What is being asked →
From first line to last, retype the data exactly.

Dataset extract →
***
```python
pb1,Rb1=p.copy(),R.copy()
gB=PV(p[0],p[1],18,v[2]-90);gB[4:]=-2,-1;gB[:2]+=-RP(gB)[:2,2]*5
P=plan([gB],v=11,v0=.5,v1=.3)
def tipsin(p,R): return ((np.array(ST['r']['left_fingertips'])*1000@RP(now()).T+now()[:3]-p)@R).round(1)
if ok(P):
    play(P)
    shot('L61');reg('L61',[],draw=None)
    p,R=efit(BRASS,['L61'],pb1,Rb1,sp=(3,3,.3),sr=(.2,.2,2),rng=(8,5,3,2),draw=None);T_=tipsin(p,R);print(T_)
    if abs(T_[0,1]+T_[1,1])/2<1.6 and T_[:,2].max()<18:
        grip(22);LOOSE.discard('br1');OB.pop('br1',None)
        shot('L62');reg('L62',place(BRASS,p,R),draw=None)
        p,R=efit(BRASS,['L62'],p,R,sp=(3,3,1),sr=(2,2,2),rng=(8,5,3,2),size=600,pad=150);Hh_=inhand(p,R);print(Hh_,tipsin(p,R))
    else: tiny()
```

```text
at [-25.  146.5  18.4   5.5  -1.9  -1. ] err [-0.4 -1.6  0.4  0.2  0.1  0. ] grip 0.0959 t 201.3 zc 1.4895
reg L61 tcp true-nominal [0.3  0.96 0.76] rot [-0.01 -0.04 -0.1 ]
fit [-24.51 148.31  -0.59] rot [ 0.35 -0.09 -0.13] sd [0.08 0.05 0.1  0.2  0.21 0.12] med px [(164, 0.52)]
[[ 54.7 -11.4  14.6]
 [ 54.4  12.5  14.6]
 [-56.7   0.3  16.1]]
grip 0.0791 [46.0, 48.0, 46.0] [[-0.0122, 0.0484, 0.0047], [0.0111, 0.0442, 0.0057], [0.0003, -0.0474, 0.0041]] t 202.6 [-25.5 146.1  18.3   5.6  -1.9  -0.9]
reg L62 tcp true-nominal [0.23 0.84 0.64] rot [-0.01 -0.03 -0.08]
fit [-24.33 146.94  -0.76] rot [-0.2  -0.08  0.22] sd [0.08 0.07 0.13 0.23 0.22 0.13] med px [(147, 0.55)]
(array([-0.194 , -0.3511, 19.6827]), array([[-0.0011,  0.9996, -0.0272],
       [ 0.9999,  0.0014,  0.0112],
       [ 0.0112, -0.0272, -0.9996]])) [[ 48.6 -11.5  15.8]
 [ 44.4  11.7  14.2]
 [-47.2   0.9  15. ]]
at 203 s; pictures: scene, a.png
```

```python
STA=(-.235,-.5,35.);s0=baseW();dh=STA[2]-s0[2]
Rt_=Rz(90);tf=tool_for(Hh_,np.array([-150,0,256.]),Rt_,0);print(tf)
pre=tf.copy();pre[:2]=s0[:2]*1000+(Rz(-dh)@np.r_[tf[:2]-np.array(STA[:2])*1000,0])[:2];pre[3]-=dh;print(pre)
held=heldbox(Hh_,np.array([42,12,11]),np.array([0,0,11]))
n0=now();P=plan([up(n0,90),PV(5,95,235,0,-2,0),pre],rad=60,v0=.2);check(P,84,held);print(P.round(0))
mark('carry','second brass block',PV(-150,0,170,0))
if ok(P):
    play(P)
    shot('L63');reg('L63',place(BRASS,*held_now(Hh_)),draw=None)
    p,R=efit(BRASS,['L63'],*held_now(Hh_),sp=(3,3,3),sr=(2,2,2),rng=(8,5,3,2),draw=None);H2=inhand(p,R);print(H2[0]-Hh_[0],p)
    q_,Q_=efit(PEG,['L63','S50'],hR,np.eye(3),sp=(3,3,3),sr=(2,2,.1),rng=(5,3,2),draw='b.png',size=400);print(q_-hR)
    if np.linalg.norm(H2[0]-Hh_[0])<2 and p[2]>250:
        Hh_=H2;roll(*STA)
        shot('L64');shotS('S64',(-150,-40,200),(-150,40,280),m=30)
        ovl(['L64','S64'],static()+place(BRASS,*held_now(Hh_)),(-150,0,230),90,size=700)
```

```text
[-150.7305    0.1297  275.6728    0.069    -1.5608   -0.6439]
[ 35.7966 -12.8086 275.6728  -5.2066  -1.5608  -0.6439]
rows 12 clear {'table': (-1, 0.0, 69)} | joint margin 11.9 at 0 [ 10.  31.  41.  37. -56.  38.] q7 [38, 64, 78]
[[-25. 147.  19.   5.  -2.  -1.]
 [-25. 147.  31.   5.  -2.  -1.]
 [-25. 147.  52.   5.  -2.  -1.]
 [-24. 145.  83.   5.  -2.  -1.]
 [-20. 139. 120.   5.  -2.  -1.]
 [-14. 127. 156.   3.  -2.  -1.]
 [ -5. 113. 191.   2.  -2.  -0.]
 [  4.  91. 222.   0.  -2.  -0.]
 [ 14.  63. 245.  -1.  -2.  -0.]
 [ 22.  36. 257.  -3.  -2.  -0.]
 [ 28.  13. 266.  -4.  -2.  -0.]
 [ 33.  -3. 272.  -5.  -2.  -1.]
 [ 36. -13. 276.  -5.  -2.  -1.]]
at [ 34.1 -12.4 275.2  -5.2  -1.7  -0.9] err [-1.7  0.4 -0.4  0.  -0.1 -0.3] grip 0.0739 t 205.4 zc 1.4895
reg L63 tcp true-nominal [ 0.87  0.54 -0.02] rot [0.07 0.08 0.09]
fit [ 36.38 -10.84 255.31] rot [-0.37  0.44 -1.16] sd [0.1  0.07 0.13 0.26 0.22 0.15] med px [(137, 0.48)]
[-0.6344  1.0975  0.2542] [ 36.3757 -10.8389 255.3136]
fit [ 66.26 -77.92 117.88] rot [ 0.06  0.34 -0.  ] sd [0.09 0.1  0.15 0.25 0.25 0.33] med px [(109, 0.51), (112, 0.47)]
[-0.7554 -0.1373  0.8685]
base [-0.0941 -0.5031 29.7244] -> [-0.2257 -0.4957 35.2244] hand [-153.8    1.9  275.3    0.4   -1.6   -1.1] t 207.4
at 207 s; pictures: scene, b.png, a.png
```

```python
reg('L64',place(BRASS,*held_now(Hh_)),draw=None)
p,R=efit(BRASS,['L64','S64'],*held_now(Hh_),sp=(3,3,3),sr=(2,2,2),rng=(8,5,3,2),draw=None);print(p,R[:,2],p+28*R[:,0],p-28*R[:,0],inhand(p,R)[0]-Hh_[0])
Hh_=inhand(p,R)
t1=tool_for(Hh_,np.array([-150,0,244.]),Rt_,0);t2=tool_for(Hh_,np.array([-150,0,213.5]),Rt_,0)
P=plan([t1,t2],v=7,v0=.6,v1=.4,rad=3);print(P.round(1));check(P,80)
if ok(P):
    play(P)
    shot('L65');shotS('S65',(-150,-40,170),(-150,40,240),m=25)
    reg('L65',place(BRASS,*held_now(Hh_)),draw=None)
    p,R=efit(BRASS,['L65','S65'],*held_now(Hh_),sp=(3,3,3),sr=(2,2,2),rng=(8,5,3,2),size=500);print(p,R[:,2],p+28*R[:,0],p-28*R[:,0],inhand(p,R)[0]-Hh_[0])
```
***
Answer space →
```python
pb1,Rb1=p.copy(),R.copy()
gB=PV(p[0],p[1],18,v[2]-90);gB[4:]=-2,-1;gB[:2]+=-RP(gB)[:2,2]*5
P=plan([gB],v=11,v0=.5,v1=.3)
def tipsin(p,R): return ((np.array(ST['r']['left_fingertips'])*1000@RP(now()).T+now()[:3]-p)@R).round(1)
if ok(P):
    play(P)
    shot('L61');reg('L61',[],draw=None)
    p,R=efit(BRASS,['L61'],pb1,Rb1,sp=(3,3,.3),sr=(.2,.2,2),rng=(8,5,3,2),draw=None);T_=tipsin(p,R);print(T_)
    if abs(T_[0,1]+T_[1,1])/2<1.6 and T_[:,2].max()<18:
        grip(22);LOOSE.discard('br1');OB.pop('br1',None)
        shot('L62');reg('L62',place(BRASS,p,R),draw=None)
        p,R=efit(BRASS,['L62'],p,R,sp=(3,3,1),sr=(2,2,2),rng=(8,5,3,2),size=600,pad=150);Hh_=inhand(p,R);print(Hh_,tipsin(p,R))
    else: tiny()
```

```text
at [-25.  146.5  18.4   5.5  -1.9  -1. ] err [-0.4 -1.6  0.4  0.2  0.1  0. ] grip 0.0959 t 201.3 zc 1.4895
reg L61 tcp true-nominal [0.3  0.96 0.76] rot [-0.01 -0.04 -0.1 ]
fit [-24.51 148.31  -0.59] rot [ 0.35 -0.09 -0.13] sd [0.08 0.05 0.1  0.2  0.21 0.12] med px [(164, 0.52)]
[[ 54.7 -11.4  14.6]
 [ 54.4  12.5  14.6]
 [-56.7   0.3  16.1]]
grip 0.0791 [46.0, 48.0, 46.0] [[-0.0122, 0.0484, 0.0047], [0.0111, 0.0442, 0.0057], [0.0003, -0.0474, 0.0041]] t 202.6 [-25.5 146.1  18.3   5.6  -1.9  -0.9]
reg L62 tcp true-nominal [0.23 0.84 0.64] rot [-0.01 -0.03 -0.08]
fit [-24.33 146.94  -0.76] rot [-0.2  -0.08  0.22] sd [0.08 0.07 0.13 0.23 0.22 0.13] med px [(147, 0.55)]
(array([-0.194 , -0.3511, 19.6827]), array([[-0.0011,  0.9996, -0.0272],
       [ 0.9999,  0.0014,  0.0112],
       [ 0.0112, -0.0272, -0.9996]])) [[ 48.6 -11.5  15.8]
 [ 44.4  11.7  14.2]
 [-47.2   0.9  15. ]]
at 203 s; pictures: scene, a.png
```

```python
STA=(-.235,-.5,35.);s0=baseW();dh=STA[2]-s0[2]
Rt_=Rz(90);tf=tool_for(Hh_,np.array([-150,0,256.]),Rt_,0);print(tf)
pre=tf.copy();pre[:2]=s0[:2]*1000+(Rz(-dh)@np.r_[tf[:2]-np.array(STA[:2])*1000,0])[:2];pre[3]-=dh;print(pre)
held=heldbox(Hh_,np.array([42,12,11]),np.array([0,0,11]))
n0=now();P=plan([up(n0,90),PV(5,95,235,0,-2,0),pre],rad=60,v0=.2);check(P,84,held);print(P.round(0))
mark('carry','second brass block',PV(-150,0,170,0))
if ok(P):
    play(P)
    shot('L63');reg('L63',place(BRASS,*held_now(Hh_)),draw=None)
    p,R=efit(BRASS,['L63'],*held_now(Hh_),sp=(3,3,3),sr=(2,2,2),rng=(8,5,3,2),draw=None);H2=inhand(p,R);print(H2[0]-Hh_[0],p)
    q_,Q_=efit(PEG,['L63','S50'],hR,np.eye(3),sp=(3,3,3),sr=(2,2,.1),rng=(5,3,2),draw='b.png',size=400);print(q_-hR)
    if np.linalg.norm(H2[0]-Hh_[0])<2 and p[2]>250:
        Hh_=H2;roll(*STA)
        shot('L64');shotS('S64',(-150,-40,200),(-150,40,280),m=30)
        ovl(['L64','S64'],static()+place(BRASS,*held_now(Hh_)),(-150,0,230),90,size=700)
```

```text
[-150.7305    0.1297  275.6728    0.069    -1.5608   -0.6439]
[ 35.7966 -12.8086 275.6728  -5.2066  -1.5608  -0.6439]
rows 12 clear {'table': (-1, 0.0, 69)} | joint margin 11.9 at 0 [ 10.  31.  41.  37. -56.  38.] q7 [38, 64, 78]
[[-25. 147.  19.   5.  -2.  -1.]
 [-25. 147.  31.   5.  -2.  -1.]
 [-25. 147.  52.   5.  -2.  -1.]
 [-24. 145.  83.   5.  -2.  -1.]
 [-20. 139. 120.   5.  -2.  -1.]
 [-14. 127. 156.   3.  -2.  -1.]
 [ -5. 113. 191.   2.  -2.  -0.]
 [  4.  91. 222.   0.  -2.  -0.]
 [ 14.  63. 245.  -1.  -2.  -0.]
 [ 22.  36. 257.  -3.  -2.  -0.]
 [ 28.  13. 266.  -4.  -2.  -0.]
 [ 33.  -3. 272.  -5.  -2.  -1.]
 [ 36. -13. 276.  -5.  -2.  -1.]]
at [ 34.1 -12.4 275.2  -5.2  -1.7  -0.9] err [-1.7  0.4 -0.4  0.  -0.1 -0.3] grip 0.0739 t 205.4 zc 1.4895
reg L63 tcp true-nominal [ 0.87  0.54 -0.02] rot [0.07 0.08 0.09]
fit [ 36.38 -10.84 255.31] rot [-0.37  0.44 -1.16] sd [0.1  0.07 0.13 0.26 0.22 0.15] med px [(137, 0.48)]
[-0.6344  1.0975  0.2542] [ 36.3757 -10.8389 255.3136]
fit [ 66.26 -77.92 117.88] rot [ 0.06  0.34 -0.  ] sd [0.09 0.1  0.15 0.25 0.25 0.33] med px [(109, 0.51), (112, 0.47)]
[-0.7554 -0.1373  0.8685]
base [-0.0941 -0.5031 29.7244] -> [-0.2257 -0.4957 35.2244] hand [-153.8    1.9  275.3    0.4   -1.6   -1.1] t 207.4
at 207 s; pictures: scene, b.png, a.png
```

```python
reg('L64',place(BRASS,*held_now(Hh_)),draw=None)
p,R=efit(BRASS,['L64','S64'],*held_now(Hh_),sp=(3,3,3),sr=(2,2,2),rng=(8,5,3,2),draw=None);print(p,R[:,2],p+28*R[:,0],p-28*R[:,0],inhand(p,R)[0]-Hh_[0])
Hh_=inhand(p,R)
t1=tool_for(Hh_,np.array([-150,0,244.]),Rt_,0);t2=tool_for(Hh_,np.array([-150,0,213.5]),Rt_,0)
P=plan([t1,t2],v=7,v0=.6,v1=.4,rad=3);print(P.round(1));check(P,80)
if ok(P):
    play(P)
    shot('L65');shotS('S65',(-150,-40,170),(-150,40,240),m=25)
    reg('L65',place(BRASS,*held_now(Hh_)),draw=None)
    p,R=efit(BRASS,['L65','S65'],*held_now(Hh_),sp=(3,3,3),sr=(2,2,2),rng=(8,5,3,2),size=500);print(p,R[:,2],p+28*R[:,0],p-28*R[:,0],inhand(p,R)[0]-Hh_[0])
```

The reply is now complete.